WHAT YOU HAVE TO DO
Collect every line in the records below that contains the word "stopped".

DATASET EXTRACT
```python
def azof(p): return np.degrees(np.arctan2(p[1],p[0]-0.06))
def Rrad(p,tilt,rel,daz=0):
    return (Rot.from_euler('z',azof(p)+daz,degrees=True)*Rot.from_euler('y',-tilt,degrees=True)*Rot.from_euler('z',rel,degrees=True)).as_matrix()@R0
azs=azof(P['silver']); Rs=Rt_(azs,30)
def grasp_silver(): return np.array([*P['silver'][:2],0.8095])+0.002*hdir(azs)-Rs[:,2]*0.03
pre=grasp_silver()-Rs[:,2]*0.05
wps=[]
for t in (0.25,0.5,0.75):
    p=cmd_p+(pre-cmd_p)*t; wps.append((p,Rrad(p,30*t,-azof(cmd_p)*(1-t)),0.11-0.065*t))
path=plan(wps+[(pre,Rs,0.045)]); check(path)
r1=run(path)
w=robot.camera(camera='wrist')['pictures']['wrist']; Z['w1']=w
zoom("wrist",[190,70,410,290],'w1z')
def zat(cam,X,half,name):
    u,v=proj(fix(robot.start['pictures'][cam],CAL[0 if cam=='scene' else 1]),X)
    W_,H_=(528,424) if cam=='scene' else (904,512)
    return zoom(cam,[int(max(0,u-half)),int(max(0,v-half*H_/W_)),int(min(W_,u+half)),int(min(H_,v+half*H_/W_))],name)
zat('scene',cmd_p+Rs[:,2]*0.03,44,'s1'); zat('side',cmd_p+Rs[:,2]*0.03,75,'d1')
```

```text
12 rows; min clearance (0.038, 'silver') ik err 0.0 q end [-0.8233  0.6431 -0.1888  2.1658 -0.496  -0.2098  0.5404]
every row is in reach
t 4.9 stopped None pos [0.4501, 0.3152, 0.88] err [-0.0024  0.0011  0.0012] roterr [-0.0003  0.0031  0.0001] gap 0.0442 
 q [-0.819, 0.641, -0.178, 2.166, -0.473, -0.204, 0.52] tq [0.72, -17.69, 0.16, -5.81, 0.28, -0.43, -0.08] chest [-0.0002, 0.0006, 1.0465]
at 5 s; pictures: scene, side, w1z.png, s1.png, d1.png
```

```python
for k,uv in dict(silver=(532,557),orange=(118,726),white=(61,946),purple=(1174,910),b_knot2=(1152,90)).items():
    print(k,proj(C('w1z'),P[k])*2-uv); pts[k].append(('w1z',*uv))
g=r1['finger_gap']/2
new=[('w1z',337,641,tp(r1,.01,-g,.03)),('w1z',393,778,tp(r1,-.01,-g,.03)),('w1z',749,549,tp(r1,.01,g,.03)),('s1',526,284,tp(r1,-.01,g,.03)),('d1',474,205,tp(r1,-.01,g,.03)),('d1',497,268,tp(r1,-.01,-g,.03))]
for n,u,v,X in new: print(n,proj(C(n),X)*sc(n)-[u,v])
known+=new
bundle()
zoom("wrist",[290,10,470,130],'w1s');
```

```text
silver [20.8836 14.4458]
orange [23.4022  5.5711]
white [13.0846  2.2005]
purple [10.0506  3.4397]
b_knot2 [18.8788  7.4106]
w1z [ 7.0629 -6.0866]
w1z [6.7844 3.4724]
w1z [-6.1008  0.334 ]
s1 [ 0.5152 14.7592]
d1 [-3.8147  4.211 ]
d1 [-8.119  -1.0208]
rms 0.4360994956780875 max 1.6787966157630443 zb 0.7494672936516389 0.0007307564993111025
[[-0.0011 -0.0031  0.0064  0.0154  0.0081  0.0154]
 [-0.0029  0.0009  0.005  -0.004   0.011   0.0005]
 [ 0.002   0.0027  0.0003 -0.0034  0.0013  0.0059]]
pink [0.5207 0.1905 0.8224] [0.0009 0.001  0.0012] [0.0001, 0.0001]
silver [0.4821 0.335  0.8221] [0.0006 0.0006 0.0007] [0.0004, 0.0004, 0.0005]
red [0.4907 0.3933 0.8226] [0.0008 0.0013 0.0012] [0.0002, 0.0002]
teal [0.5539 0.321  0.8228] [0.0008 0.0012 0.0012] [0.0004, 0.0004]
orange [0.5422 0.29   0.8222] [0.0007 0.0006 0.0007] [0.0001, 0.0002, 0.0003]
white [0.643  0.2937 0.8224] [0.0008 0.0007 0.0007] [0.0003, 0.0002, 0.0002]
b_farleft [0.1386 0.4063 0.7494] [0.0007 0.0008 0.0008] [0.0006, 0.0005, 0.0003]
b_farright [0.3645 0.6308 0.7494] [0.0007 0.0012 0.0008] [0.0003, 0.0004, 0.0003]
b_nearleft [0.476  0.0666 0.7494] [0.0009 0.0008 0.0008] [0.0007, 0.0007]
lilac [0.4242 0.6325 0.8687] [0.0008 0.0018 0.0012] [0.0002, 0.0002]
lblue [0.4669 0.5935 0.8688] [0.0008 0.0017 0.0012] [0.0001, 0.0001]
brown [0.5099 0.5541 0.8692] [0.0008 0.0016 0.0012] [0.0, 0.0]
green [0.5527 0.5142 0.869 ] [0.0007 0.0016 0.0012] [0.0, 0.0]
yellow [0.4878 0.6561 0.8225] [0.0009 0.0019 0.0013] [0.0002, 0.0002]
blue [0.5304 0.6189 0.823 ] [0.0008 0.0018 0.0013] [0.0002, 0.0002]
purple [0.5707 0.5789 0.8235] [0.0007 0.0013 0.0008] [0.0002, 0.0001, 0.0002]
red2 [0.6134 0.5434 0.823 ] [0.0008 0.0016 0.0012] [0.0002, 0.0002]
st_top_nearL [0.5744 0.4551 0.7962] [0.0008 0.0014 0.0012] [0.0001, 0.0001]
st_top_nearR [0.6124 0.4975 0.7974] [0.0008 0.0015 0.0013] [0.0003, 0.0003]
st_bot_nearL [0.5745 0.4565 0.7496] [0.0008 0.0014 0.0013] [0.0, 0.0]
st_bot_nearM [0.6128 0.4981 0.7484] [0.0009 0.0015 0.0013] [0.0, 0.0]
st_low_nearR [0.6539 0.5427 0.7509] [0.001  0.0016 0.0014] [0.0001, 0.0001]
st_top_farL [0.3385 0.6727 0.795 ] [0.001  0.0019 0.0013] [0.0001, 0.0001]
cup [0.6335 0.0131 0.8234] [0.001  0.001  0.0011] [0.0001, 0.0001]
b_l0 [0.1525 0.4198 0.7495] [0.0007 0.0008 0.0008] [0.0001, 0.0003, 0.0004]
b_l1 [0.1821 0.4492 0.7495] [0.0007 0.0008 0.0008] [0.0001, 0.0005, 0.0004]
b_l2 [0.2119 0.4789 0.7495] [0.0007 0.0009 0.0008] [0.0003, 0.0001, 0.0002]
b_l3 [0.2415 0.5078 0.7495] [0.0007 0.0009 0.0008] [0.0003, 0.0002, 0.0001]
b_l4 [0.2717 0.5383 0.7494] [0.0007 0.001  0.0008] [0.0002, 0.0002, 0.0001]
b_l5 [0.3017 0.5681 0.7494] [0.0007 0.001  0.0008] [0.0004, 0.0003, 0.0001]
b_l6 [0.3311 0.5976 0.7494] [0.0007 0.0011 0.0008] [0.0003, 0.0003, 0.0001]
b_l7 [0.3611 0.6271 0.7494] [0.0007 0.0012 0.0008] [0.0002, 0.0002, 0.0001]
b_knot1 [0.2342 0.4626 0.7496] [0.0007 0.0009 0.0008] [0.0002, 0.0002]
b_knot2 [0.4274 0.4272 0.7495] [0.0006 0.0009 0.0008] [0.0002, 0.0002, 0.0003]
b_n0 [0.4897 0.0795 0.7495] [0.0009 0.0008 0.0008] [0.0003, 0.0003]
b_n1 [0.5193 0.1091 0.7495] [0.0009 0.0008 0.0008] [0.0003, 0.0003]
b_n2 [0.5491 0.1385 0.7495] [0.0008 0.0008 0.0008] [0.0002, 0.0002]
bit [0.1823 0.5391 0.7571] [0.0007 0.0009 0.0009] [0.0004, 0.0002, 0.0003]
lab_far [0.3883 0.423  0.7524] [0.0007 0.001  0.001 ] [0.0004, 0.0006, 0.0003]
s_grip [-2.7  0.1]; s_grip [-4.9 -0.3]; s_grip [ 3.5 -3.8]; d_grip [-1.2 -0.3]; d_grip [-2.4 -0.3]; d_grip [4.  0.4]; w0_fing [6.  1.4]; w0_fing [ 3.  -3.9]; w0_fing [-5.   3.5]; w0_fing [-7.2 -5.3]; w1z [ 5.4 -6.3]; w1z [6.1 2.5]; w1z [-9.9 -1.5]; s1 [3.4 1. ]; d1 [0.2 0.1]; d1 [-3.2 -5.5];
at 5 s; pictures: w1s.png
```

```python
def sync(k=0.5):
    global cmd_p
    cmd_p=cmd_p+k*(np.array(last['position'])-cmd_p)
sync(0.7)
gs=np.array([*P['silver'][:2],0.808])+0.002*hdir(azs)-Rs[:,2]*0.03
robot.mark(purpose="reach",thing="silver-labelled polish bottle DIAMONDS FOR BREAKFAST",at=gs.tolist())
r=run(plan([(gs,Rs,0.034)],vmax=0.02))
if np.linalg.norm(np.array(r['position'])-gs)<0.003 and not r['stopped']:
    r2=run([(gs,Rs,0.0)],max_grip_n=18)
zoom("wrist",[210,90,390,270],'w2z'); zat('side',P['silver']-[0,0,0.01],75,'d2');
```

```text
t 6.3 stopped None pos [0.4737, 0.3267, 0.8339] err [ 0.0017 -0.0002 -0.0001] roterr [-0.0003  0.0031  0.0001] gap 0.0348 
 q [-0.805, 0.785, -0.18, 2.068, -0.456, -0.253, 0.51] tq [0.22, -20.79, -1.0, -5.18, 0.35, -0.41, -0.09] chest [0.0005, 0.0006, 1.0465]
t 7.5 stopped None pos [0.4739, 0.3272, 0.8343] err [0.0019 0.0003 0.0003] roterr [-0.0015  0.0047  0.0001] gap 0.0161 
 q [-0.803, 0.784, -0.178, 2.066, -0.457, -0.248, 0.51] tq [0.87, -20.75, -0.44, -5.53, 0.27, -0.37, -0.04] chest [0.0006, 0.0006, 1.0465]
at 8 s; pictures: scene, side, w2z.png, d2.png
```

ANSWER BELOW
t 4.9 stopped None pos [0.4501, 0.3152, 0.88] err [-0.0024  0.0011  0.0012] roterr [-0.0003  0.0031  0.0001] gap 0.0442 
if np.linalg.norm(np.array(r['position'])-gs)<0.003 and not r['stopped']:
t 6.3 stopped None pos [0.4737, 0.3267, 0.8339] err [ 0.0017 -0.0002 -0.0001] roterr [-0.0003  0.0031  0.0001] gap 0.0348 
t 7.5 stopped None pos [0.4739, 0.3272, 0.8343] err [0.0019 0.0003 0.0003] roterr [-0.0015  0.0047  0.0001] gap 0.0161 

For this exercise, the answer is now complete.